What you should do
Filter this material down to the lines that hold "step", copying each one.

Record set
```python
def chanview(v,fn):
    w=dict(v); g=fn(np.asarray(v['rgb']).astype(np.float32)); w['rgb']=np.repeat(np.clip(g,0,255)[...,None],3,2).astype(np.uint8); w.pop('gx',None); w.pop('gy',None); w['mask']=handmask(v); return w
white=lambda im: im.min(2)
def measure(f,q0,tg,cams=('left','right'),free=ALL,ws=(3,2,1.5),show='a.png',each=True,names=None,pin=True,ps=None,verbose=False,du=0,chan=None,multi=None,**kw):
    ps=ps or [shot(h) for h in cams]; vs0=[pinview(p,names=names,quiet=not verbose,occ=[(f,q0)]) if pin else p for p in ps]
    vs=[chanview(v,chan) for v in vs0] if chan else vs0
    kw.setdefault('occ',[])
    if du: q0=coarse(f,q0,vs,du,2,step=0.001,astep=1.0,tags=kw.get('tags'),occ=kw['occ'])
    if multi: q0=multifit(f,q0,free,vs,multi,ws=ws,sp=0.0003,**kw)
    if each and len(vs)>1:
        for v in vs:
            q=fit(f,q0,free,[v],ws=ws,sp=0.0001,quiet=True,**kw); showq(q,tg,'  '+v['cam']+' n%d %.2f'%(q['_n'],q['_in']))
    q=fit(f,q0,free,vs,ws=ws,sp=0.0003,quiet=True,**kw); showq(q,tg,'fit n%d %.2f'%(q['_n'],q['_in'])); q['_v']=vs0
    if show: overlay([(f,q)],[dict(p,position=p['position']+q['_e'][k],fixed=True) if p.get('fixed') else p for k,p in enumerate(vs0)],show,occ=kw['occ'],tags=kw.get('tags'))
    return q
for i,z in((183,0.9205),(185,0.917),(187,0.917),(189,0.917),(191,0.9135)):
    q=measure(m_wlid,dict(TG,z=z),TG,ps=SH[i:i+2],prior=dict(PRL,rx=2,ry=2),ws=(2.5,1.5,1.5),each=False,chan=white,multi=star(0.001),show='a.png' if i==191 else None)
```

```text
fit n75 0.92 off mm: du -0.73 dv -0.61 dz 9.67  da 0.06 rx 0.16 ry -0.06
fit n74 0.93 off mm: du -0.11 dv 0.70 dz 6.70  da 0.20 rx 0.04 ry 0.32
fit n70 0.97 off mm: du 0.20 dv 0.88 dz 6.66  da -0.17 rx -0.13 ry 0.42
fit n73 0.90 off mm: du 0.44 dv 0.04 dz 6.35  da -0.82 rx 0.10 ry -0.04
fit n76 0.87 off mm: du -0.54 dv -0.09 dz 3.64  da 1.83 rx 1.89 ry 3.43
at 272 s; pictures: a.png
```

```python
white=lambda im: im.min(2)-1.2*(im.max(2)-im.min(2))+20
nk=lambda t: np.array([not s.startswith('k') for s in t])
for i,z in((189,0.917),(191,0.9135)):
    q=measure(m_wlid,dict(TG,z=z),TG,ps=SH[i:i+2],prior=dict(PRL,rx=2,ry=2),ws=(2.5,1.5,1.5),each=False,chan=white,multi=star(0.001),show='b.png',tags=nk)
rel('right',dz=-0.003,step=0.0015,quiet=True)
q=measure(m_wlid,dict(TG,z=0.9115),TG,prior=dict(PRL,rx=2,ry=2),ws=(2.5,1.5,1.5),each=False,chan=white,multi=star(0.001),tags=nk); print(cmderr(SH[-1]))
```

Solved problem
    if du: q0=coarse(f,q0,vs,du,2,step=0.001,astep=1.0,tags=kw.get('tags'),occ=kw['occ'])
rel('right',dz=-0.003,step=0.0015,quiet=True)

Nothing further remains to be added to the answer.